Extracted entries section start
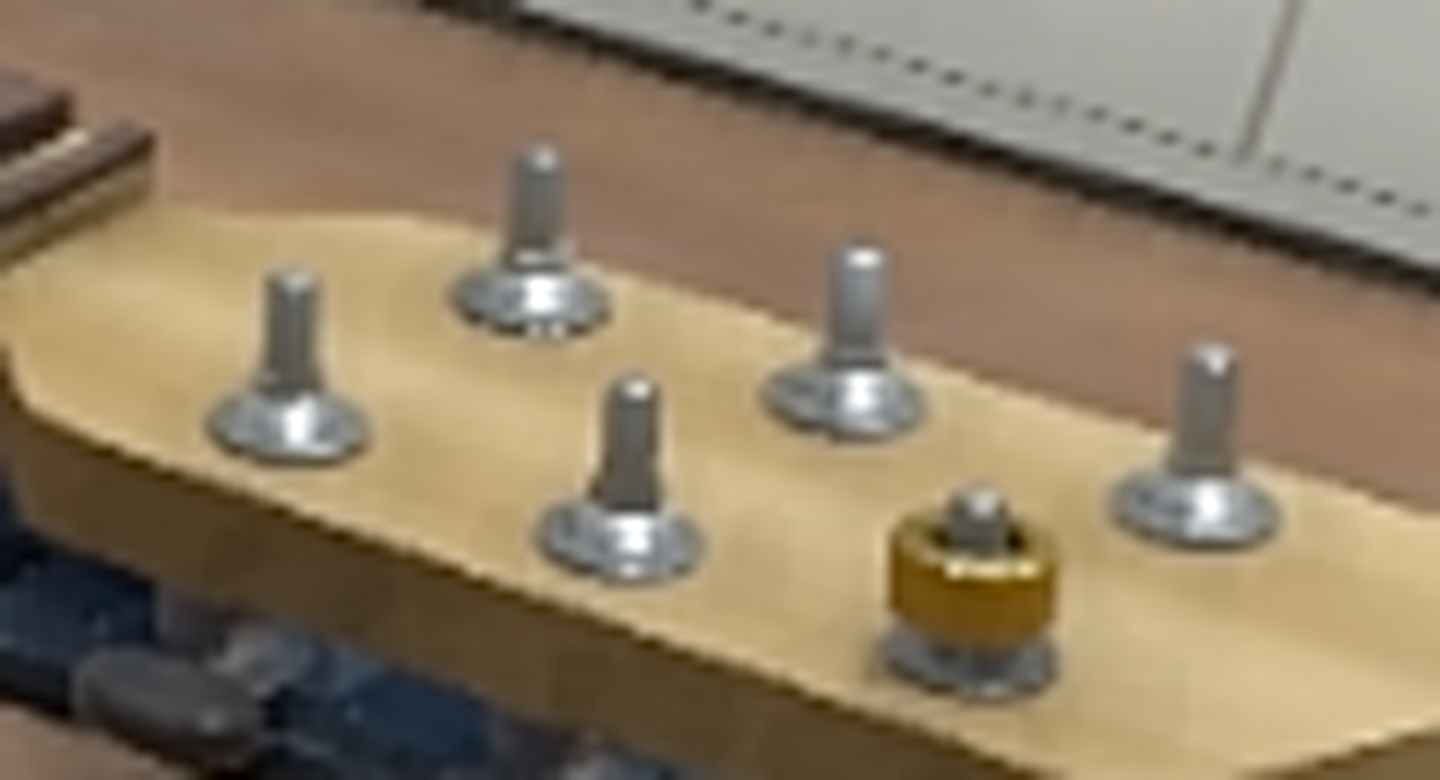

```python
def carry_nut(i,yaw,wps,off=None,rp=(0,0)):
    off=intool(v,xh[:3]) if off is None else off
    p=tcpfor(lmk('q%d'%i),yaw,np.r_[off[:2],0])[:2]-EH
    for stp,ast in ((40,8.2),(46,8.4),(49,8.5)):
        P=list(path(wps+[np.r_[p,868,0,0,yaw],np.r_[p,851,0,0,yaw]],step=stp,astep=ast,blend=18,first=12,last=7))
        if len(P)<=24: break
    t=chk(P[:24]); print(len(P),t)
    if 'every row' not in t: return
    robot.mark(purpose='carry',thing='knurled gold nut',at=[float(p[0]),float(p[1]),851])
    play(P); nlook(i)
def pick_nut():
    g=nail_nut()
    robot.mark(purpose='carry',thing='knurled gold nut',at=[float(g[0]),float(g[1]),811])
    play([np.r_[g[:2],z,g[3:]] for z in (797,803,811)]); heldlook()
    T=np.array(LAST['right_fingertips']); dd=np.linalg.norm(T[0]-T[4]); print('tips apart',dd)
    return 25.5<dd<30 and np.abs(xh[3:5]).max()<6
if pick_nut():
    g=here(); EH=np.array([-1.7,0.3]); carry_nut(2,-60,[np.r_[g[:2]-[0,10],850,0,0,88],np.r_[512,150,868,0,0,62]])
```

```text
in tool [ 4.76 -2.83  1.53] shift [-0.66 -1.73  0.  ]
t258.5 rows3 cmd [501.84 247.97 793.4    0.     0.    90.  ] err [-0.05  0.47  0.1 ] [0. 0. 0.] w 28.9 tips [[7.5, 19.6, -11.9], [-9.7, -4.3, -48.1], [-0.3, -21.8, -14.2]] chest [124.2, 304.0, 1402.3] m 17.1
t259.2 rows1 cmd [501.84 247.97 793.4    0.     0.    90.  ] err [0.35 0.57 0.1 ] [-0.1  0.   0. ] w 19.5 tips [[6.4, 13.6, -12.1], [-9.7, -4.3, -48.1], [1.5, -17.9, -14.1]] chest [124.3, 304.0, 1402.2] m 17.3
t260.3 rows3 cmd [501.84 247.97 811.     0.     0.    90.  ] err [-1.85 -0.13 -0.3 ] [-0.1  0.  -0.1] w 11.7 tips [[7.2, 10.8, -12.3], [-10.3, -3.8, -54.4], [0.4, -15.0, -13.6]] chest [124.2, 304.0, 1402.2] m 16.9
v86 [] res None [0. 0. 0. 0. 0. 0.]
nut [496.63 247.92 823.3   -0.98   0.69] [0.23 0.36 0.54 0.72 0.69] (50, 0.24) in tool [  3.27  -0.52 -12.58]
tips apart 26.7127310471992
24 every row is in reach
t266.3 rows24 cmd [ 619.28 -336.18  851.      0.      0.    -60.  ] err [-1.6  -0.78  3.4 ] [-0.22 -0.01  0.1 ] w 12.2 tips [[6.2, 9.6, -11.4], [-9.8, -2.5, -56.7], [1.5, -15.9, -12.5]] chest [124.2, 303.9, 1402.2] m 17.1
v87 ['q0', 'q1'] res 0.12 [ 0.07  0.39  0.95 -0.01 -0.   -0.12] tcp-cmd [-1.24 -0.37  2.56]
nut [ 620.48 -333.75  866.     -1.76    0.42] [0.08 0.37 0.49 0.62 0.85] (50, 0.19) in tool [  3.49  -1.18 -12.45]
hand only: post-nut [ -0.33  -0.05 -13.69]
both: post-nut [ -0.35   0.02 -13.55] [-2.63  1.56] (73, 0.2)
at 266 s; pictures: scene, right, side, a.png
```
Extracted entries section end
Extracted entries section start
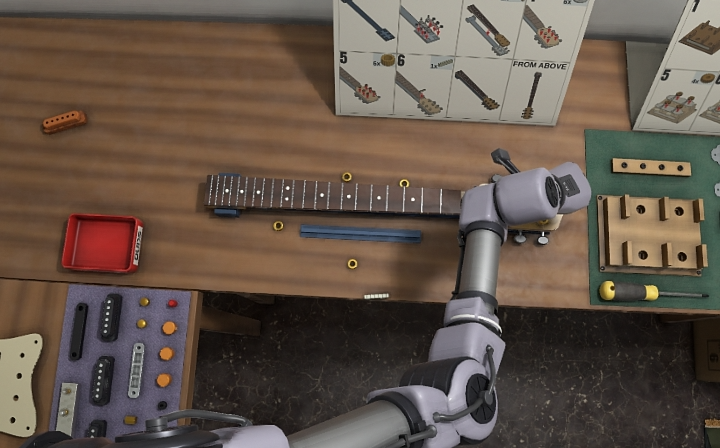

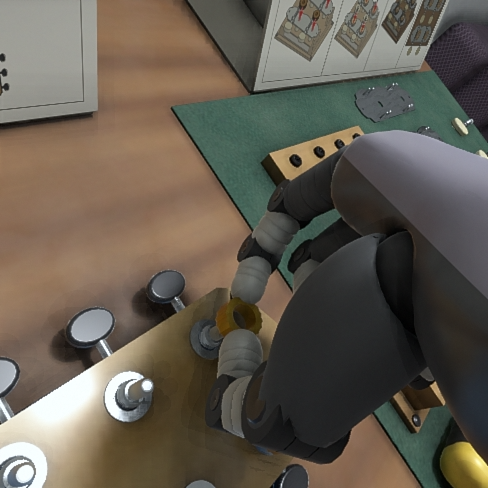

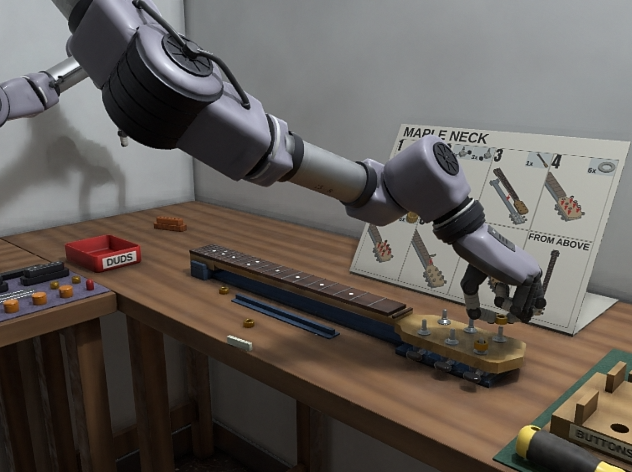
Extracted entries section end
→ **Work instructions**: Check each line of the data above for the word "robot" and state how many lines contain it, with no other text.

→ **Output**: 2